J'ai bien dit l'engagement des chrétiens : car il faut distinguer fermement l'engagement de l'Église
comme telle, qui est sa prédication, de l'engagement des chrétiens qui est sous la loi du mélange avec les
autres hommes. C'est dans la mesure où il y a une prédication spécifique et un engagement confondu avec tous
qu'il y a aussi une théologie.
Il me semble que nous sommes placés en face de trois sortes d'engagements. D'une part il y a les
engagements d'un style traditionnel, mais qui ne sont pas pour autant récusables : c'est l'action protestataire,
au niveau de l'écrit, de la déclaration, de la motion. Je donne pour exemple la participation aux campagnes
contre la bombe atomique française, contre la dissémination de l'arme atomique au niveau mondial, pour
l'élargissement des accords de Moscou dans le sens des interdictions des explosions souterraines et d'une
destruction du stock des bombes et des porteurs ; tout cela doit être fait et doit être intensifié. Il y aurait en
effet un danger grave à éliminer ce type d'intervention : il est lié au combat idéologique, c'est-à-dire à la lutte
au niveau des principes et des conceptions globales qui dominent les problèmes techniques de la vie
internationale, politique ou sociale ; or il y a actuellement, après la période d'excès idéologique, un inquiétant
reflux idéologique; j'accorde que la politique a été, dans les décennies passées, bien souvent pervertie par un
abus de déclarations creuses, de protestations trop générales ; il s'agit bien plutôt d'ajuster, avec plus de
rigueur et d'exactitude, ce genre de protestation à la nature de plus en plus technique des problèmes. Nous
touchons là à la question très délicate de la mise en prise directe, dans tous les mouvements du genre du
nôtre, des militants et des spécialistes. C'est une tendance générale de l'action politique et économique,
aujourd'hui, de reporter sur les compétents la charge de décisions qui sont, en réalité, de nature politique et
non technique ; la technocratie, comme on dit, n'est pas l'invention des technocrates mais le produit de la
démission politique des militants. La question de l'action protestataire n'est donc elle-même qu'un aspect
beaucoup plus vaste ; il s'agit de trouver la juste mesure entre l'abus de la phraséologie et le combat
idéologique au niveau des grandes options et des conceptions globales de la société. [page 110]
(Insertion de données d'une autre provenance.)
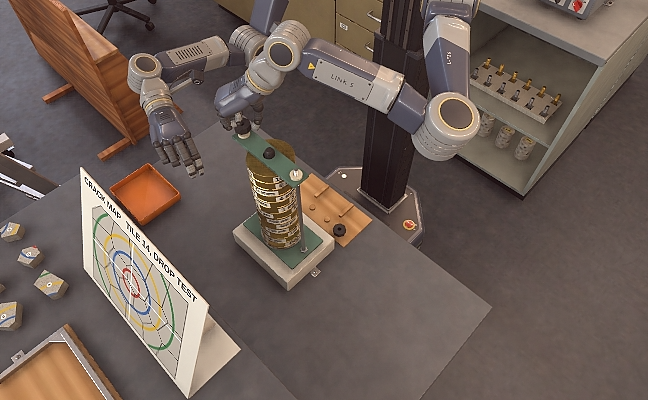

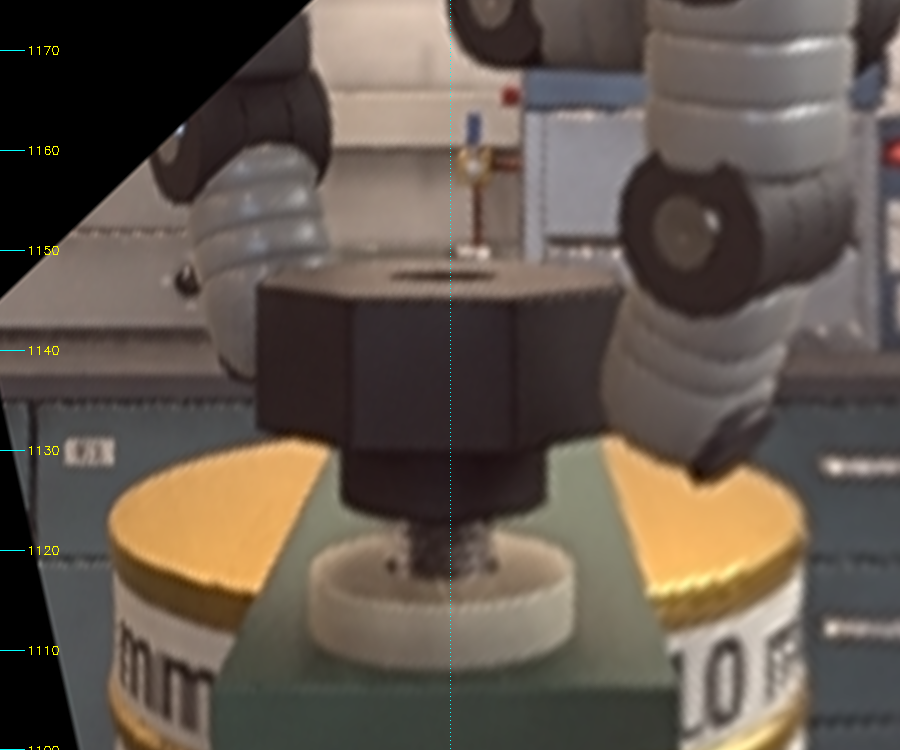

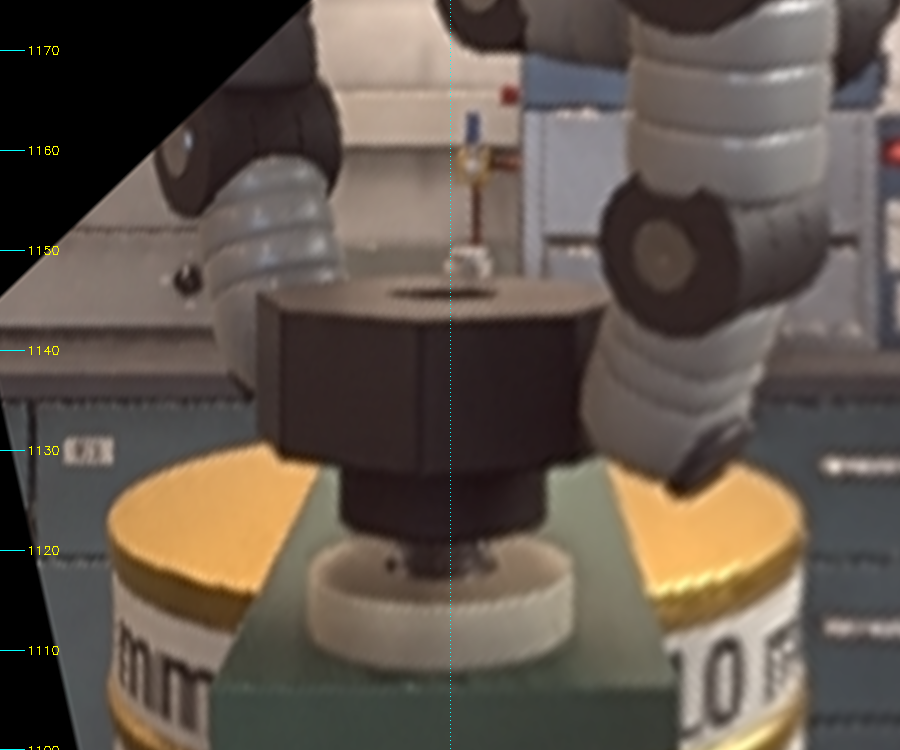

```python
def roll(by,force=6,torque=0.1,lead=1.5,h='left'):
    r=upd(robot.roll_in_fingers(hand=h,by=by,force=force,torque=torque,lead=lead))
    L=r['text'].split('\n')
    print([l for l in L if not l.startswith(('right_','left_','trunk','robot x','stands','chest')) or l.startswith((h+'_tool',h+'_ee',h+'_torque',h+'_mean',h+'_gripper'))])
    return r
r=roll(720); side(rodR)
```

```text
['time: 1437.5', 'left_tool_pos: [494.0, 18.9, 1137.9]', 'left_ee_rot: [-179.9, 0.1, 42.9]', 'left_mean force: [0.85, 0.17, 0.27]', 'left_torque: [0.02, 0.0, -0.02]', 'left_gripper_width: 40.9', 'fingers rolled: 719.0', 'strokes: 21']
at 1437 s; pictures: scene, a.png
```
Il y a d'autre part une action qui suppose une pratique concrète des situations de rencontre. Je ne
parle pas ici de la rencontre d'homme à homme qui est un autre problème, plus éthique que politique. Quand je
parle de situations de rencontre, je pense ici à des situations collectives et à des rencontres organisées : le
problème des migrants, le problème de la coopération technique, le problème de l'éducation internationale des
jeunes nous en donnent les exemples privilégiés. Ce sont des situations vécues de rencontre en ce sens que les
structures que nous attaquons s'expriment immédiatement par le sort qui est fait actuellement à un certain
nombre d'hommes : le problème des migrations c'est celui du déplacement du sous-développement aux portes
de nos villes ; ce que nous rencontrons dans nos bidonvilles, c'est le monde du sous-développement, projeté au
cœur même des pays industrialisés. Le problème de la coopération, de son côté, c'est celui d'une rencontre en
sens inverse entre les compétents venus des pays développés et les responsables des pays en voie de
développement.
Or cette rencontre est un engagement très significatif : elle place certains hommes dans des situations
qui sont à la fois des situations d'assistance et de conflit ; le danger y est double : soit de prolonger sous le
couvert de la coopération technique des formes sournoises de paternalisme, voire de néocolonialisme, soit de
pratiquer, par flagornerie, la compromission avec des cadres politiques qui ne sont pas toujours au service du
bien de leur peuple. Il en est de même de l'éducation internationale des jeunes : les rencontres des jeunes
travailleurs ou d'étudiants ouvrent une brèche dans le mur des nationalismes ; par ces rencontres les idées et
les expériences circulent en même temps que les préjugés tombent ; mais le danger est aussi que ces
rencontres tournent au folklore ou à la fraternisation sans incidence sur les structures dont nous avons montré
par ailleurs l'extraordinaire pouvoir de résistance au changement.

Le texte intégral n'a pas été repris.